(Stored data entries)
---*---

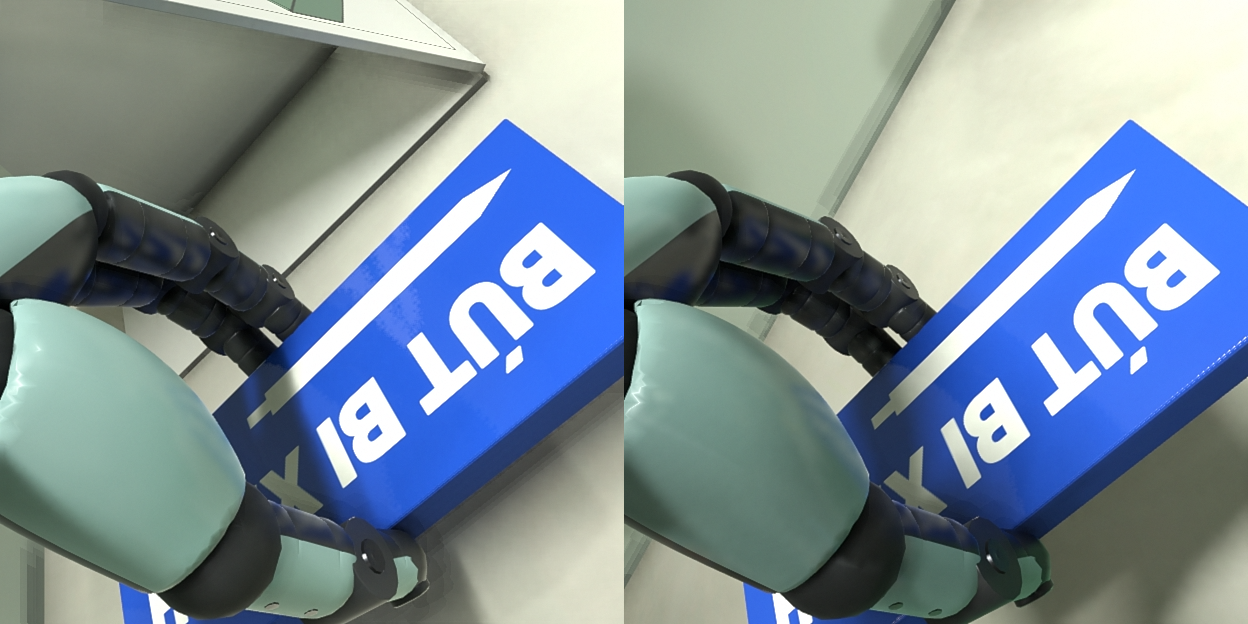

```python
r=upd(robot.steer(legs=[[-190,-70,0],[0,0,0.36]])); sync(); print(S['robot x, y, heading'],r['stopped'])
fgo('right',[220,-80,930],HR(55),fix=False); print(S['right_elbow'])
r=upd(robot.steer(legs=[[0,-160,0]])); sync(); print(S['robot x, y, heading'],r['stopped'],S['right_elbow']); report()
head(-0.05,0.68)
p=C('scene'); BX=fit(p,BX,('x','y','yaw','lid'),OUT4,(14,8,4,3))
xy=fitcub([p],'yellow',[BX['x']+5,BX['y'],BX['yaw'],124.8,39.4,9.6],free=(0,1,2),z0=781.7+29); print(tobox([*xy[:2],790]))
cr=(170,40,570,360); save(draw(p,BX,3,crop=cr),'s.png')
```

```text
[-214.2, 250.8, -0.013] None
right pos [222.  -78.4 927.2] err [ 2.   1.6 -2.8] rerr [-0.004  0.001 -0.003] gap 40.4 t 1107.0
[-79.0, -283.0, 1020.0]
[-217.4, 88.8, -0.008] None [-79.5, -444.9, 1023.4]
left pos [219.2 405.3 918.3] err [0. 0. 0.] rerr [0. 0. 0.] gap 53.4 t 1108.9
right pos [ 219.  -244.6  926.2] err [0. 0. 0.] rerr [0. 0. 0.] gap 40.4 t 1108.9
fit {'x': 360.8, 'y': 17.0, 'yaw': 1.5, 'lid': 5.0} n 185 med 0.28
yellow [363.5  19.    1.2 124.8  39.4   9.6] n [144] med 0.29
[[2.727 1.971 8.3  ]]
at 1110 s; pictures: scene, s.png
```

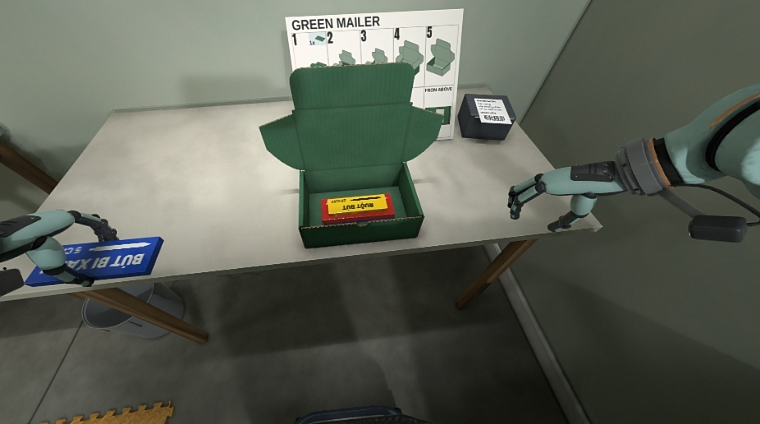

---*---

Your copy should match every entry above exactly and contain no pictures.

```python
r=upd(robot.steer(legs=[[-190,-70,0],[0,0,0.36]])); sync(); print(S['robot x, y, heading'],r['stopped'])
fgo('right',[220,-80,930],HR(55),fix=False); print(S['right_elbow'])
r=upd(robot.steer(legs=[[0,-160,0]])); sync(); print(S['robot x, y, heading'],r['stopped'],S['right_elbow']); report()
head(-0.05,0.68)
p=C('scene'); BX=fit(p,BX,('x','y','yaw','lid'),OUT4,(14,8,4,3))
xy=fitcub([p],'yellow',[BX['x']+5,BX['y'],BX['yaw'],124.8,39.4,9.6],free=(0,1,2),z0=781.7+29); print(tobox([*xy[:2],790]))
cr=(170,40,570,360); save(draw(p,BX,3,crop=cr),'s.png')
```

```text
[-214.2, 250.8, -0.013] None
right pos [222.  -78.4 927.2] err [ 2.   1.6 -2.8] rerr [-0.004  0.001 -0.003] gap 40.4 t 1107.0
[-79.0, -283.0, 1020.0]
[-217.4, 88.8, -0.008] None [-79.5, -444.9, 1023.4]
left pos [219.2 405.3 918.3] err [0. 0. 0.] rerr [0. 0. 0.] gap 53.4 t 1108.9
right pos [ 219.  -244.6  926.2] err [0. 0. 0.] rerr [0. 0. 0.] gap 40.4 t 1108.9
fit {'x': 360.8, 'y': 17.0, 'yaw': 1.5, 'lid': 5.0} n 185 med 0.28
yellow [363.5  19.    1.2 124.8  39.4   9.6] n [144] med 0.29
[[2.727 1.971 8.3  ]]
at 1110 s; pictures: scene, s.png
```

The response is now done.